Наследник знатного рода и служанка, что может объединять их? С недавнего времени Тахомару начал задавать себе странные вопросы. Он понимал, что он просто не может. Эта девушка всегда была с ним честной и искренней, была ему сестрой. Муцу заботилась о нём тогда, когда его настоящей семье было плевать. Она всегда была рядом, и в бою прикрывала его собой, не щадя своей жизни. Долг, обязанность, или всё же искренняя привязанность?
Оставить чувства невозможно. Это были слишком громкие слова. Громкие и неправильные. Тахомару понимал, что никогда не сможет подавить в себе эмоции и стать таким же равнодушным, как его отец. В глубине души его возмущало такое безразличие.

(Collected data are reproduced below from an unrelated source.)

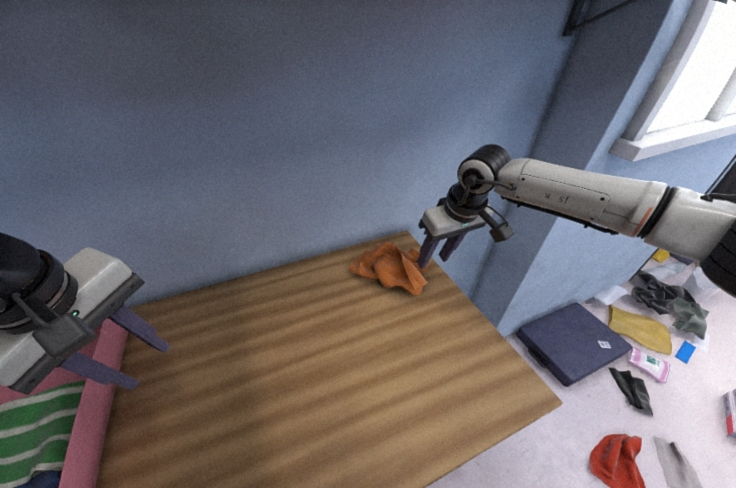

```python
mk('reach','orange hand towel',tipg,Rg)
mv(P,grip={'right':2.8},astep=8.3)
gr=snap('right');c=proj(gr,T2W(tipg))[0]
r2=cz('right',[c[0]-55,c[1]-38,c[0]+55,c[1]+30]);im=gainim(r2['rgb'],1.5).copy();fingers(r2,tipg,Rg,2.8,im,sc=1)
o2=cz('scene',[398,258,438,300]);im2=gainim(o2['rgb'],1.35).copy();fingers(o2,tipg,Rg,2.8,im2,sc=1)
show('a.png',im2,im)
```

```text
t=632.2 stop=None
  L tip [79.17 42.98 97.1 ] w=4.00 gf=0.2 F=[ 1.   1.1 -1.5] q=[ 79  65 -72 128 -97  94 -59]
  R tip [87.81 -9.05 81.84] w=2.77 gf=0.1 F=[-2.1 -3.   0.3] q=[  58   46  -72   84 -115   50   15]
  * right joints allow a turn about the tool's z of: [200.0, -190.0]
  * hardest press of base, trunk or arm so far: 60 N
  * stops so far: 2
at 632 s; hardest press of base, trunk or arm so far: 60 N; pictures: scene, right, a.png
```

— Муцу, подожди, — тихо позвал он, когда Муцу уже собиралась уходить, чуть приоткрыв дверь. Она встала перед ним на колени, несколько смущённо склонив голову.
— Да, юный господин, — говорила она тихо, сдержанно, не поднимая взгляда.
— Оставь эти формальности. Просто побудь со мной.
Муцу удивилась, но промолчала. Она сама была свидетелем его слов.
«Я больше не позволю чувствам вести мой меч»
Ведь Тахомару не бросает слов на ветер. Муцу не смела оспаривать его решения, не смела отговаривать его, но не была с ним согласна. Впервые, наверное.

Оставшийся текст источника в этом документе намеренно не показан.